FIG. 1 is a sectional view of a hermetic scroll compressor according to an embodiment of the present invention.

FIG. 2 is a schematic diagram of an oil recovery unit of the hermetic scroll compressor.

FIG. 3 is a sectional view taken along line AA of FIG.

FIG. 4 is a schematic diagram of a modified example of an oil recovery unit of the hermetic scroll compressor.

5 is a cross-sectional view taken along the line BB of FIG.

FIG. 6 is a schematic diagram of another modification of the oil recovery unit of the hermetic scroll compressor.

FIG. 7 is a schematic diagram of another modification of the oil recovery unit of the hermetic scroll compressor.

FIG. 8 is a schematic diagram of yet another modified example of the oil recovery unit of the hermetic scroll compressor.

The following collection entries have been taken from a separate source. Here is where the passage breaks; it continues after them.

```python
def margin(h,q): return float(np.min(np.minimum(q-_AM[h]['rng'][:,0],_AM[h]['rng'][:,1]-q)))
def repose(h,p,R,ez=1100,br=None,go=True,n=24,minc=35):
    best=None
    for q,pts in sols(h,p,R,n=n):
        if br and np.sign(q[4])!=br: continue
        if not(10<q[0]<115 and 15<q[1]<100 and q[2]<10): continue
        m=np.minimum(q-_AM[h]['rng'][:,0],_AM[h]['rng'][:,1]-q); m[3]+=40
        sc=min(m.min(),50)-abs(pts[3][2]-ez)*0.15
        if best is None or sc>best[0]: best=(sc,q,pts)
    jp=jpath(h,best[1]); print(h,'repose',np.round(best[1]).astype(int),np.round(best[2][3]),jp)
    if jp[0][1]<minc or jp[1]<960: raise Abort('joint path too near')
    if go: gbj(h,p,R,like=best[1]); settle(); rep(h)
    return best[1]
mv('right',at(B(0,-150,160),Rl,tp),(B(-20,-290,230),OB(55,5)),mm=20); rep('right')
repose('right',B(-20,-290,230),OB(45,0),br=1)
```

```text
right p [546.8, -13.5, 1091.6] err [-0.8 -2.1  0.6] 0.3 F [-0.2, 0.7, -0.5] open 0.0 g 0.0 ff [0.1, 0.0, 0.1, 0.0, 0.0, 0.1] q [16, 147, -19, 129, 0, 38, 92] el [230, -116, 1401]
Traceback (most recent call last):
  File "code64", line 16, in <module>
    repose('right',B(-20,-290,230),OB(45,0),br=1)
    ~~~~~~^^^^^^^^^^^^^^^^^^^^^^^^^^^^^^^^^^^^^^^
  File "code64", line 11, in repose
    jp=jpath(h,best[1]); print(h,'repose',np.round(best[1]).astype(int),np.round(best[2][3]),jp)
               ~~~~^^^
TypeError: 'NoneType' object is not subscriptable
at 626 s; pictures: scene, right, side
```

FIG. 9 is a sectional view of a conventional hermetic scroll compressor.

[Explanation of symbols]

 1 Compression Mechanism 9 Sealed Container 12 Crank Shaft 16 Electric Motor 28 Oil Recovery Container 29 Eccentric Weights 33, 36, 37 Inclined Surface 38 Conical Bottom 40 Steps 43, 44 Gap M Lubricating Oil

 ─────────────────────────────────────────────────── ─── Continued front page (72) Inventor Masahiro Tsubokawa 1006 Kadoma, Kadoma City, Osaka Prefecture Matsushita Electric Industrial Co., Ltd. (72) Inventor Sakai Manabu 1006 Kadoma, Kadoma City Osaka Prefecture 72) Inventor Toshiharu Yasu 1006 Kadoma, Kadoma City, Osaka Prefecture Matsushita Electric Industrial Co., Ltd.

Claims (6)

[Claims] 1. A hermetically sealed container for accommodating a compression mechanism portion and an electric motor portion for driving the compression mechanism portion via a crankshaft, and an eccentric weight attached to the crankshaft at a lower portion of the compression mechanism portion. And a lubricating oil recovery part having an oil recovery container surrounding the eccentric weight is formed, and the lubricating oil recovery part is provided with a moving means for moving the lubricating oil to the outer peripheral wall part of the oil recovery container. Type electric compressor. 2. The hermetic electric compressor according to claim 1, wherein the eccentric weight has an end surface portion provided with an inclined surface which is inclined upward with respect to the axial direction of the crankshaft, and is used as a moving means. 3. The hermetic electric compressor according to claim 1, wherein the end surface portion of the eccentric weight is provided with an inclined surface inclined with respect to the radial direction of the crankshaft to serve as a moving means. 4. The closed type according to claim 1, wherein the bottom portion of the oil recovery container is a moving means in parallel with the lower end surface of an eccentric weight whose outer peripheral portion is thicker than the central portion. Electric compressor. 5. The hermetic electric compressor according to claim 1, wherein a step portion is provided on an outer peripheral wall portion of the oil recovery container as a moving means. 6. A moving means provided with a gap smaller than the gap between the outer periphery of the oil recovery container and the outer end face of the eccentric weight between the bottom of the oil recovery container and the lower end face of the eccentric weight. The hermetic electric compressor according to any one of claims 1 to 5.